John Tanner (male, 25-50), also called “Jack Tanner” – a well-educated, well-spoken man who takes everything seriously, including himself; a “political firebrand and confirmed bachelor.” He wrote a book called “A Revolutionist’s Handbook and Pocket Companion by John Tanner, M.I.R.C. (Member of the Idle Rich Class).”

Ann Whitefield (female 20-35) – a young woman, graceful, somewhat enigmatic. She’s catnip, and she knows it. She uses her beauty to exercise as much persuasive power as a woman at the beginning of the 20th century can wield. She’s very good at manipulating people to get what she wants.

Mrs. Whitefield (female 50+) – Ann’s mother. She is meek and somewhat washed-out. She is aware of Ann’s tactics and tries to warn other people, but they don’t take her seriously.

Miss Ramsden (female 50+) – Roebuck’s sister. An upright and stern maiden lady. She knows what is proper and will not accept any compromises.

Violet Robinson (female 20-30) – sister of Octavius Robinson. She has just been determined to be pregnant, but won’t tell any of her family who the father is. She is headstrong and willful.

Henry Straker (male, 20-40), chauffeur with a cockney accent. He loves automobiles (which are very new in 1903), and is proud of his background – actually feeling sorry for the upper class.

Hector Malone, Jr. (male, 20-40), an American gentleman of good breeding. He is proud of the differences between Americans and Brits – and, compared to them, is overly chivalrous to women, prone to oratory, and slightly offended by the coarseness in the conversation of Brits.

Mendoza (male, 40+), a Jewish anarchist and leader of brigands. Spurned by a gentile woman he loved, he gave up his conventional life and, “breaking bad,” turned to a life of crime – now robbing motor cars on a mountain pass in Spain. He is intelligent, a socialist, and adorably Shavian.

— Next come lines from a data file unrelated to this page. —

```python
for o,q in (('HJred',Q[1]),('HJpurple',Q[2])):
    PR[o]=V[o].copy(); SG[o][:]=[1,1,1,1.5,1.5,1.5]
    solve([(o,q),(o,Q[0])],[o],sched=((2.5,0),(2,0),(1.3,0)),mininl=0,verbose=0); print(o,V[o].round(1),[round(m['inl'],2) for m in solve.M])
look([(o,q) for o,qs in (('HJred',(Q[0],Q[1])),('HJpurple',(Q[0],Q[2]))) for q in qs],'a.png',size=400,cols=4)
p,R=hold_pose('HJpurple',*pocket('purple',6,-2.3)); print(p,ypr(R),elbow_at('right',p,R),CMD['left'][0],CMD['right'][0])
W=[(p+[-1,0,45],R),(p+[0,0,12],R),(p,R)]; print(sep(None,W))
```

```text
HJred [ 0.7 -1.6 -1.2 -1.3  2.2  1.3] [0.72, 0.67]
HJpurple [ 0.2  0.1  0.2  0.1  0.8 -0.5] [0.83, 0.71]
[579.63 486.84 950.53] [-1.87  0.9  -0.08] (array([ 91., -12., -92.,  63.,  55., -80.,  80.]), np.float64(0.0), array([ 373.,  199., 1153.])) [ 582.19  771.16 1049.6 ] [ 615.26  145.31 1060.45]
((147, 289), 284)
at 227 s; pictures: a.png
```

CHARACTERS OF DON JUAN IN HELL (The following four characters, in addition to their characteristics described below, should be urbane, witty, and dressed to the nines – a sort of Algonquin Round Table.) The concept is that hell is not unpleasant and that anyone can live whatever fantasy they choose, but there are no responsibilities or consequences from anyone’s actions. Heaven, on the other hand, is for people who want to make a difference in the world, and anyone can choose freely whether to go to heaven or hell.

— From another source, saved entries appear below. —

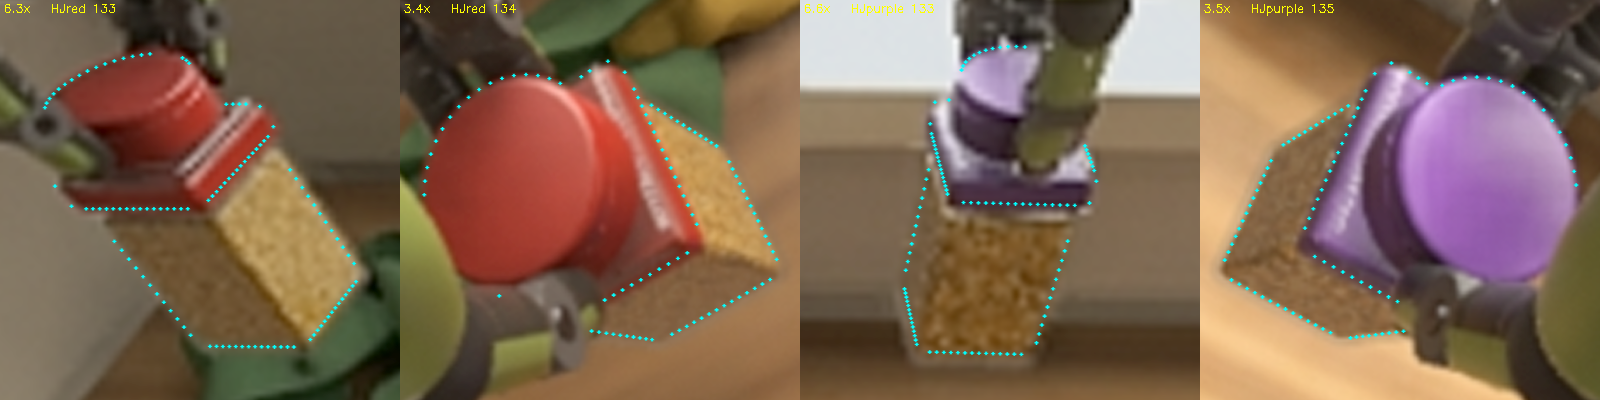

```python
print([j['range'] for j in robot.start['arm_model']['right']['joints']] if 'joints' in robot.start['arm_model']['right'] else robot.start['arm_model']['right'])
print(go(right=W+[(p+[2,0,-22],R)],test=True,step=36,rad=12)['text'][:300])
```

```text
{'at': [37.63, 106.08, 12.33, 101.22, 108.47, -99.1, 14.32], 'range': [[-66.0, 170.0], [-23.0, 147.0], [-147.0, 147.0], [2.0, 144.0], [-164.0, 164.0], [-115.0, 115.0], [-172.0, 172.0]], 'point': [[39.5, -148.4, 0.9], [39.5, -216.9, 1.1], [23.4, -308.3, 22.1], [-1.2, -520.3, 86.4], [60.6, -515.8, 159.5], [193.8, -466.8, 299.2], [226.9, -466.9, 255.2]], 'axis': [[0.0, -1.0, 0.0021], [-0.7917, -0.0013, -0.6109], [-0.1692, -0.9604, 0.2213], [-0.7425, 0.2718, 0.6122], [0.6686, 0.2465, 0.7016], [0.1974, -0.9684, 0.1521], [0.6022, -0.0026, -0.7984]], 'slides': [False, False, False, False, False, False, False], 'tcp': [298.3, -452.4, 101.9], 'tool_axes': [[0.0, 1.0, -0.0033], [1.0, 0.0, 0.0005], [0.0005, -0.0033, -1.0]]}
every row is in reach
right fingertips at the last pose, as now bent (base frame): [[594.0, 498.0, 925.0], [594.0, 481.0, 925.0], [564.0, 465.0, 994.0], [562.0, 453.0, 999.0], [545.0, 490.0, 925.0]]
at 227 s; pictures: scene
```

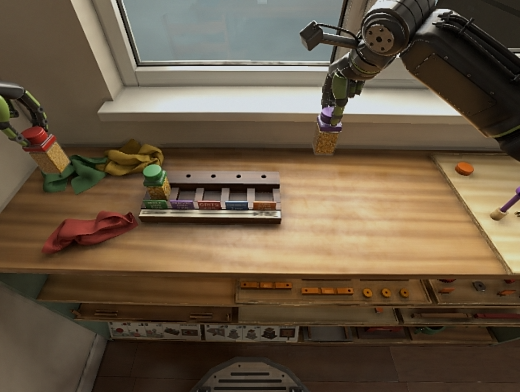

Don Juan (male, 30+) – The former lothario of legend. He believes in the overpowering life-force and wants to go to heaven where he can have a role in assisting in the evolution of mankind.

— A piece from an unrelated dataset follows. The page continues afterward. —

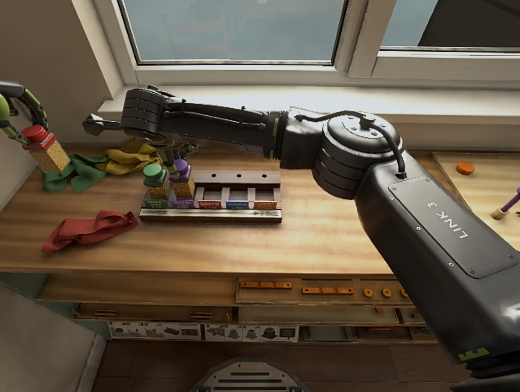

Dona Ana (female, 27+) – Don Juan’s former love-interest. Recently arrived in hell, she retains, at first, the inhibitions of her Catholic upbringing, but, as the debate continues, she continually punctures the chauvinist assumptions of the men around her and, eventually, embraces the ideal of helping mankind evolve by perfecting the process of rearing children.

The Statue (male, 50+) – Dona Ana’s father. He is comfortable in a hedonistic life style and believes that the evolution of mankind is a futile venture.

The Devil (male, any age) – The proponent of hell. Very dry sense of humor. He doesn’t want anyone to go to heaven because it would be a political loss for him – and he also argues that mankind is doomed by technology and war and that evolution of mankind is futile.

Hector Malone, Sr. (male, 50+) (appears in Act IV of Man & Superman) – an elderly Irish-American gentleman, who is a little coarse, but who has worked hard throughout his life to attain a high social status in which he now takes pride.

(Various servants and the social democrats and anarchists in Mendoza’s band will be cast by actors playing main roles.)